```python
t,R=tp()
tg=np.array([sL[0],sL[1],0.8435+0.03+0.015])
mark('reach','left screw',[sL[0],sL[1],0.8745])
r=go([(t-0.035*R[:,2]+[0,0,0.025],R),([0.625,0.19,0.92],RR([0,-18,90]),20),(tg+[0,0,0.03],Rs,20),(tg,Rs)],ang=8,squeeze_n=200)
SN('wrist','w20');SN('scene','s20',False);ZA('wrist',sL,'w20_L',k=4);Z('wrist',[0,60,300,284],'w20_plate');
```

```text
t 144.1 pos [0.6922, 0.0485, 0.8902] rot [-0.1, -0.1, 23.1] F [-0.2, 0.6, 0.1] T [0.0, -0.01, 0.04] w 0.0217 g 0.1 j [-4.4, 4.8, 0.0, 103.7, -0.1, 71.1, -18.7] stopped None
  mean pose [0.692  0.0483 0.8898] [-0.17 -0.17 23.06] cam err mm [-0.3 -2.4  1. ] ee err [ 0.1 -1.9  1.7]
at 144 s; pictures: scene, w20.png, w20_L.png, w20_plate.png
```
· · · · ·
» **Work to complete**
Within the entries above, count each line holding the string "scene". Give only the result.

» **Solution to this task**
2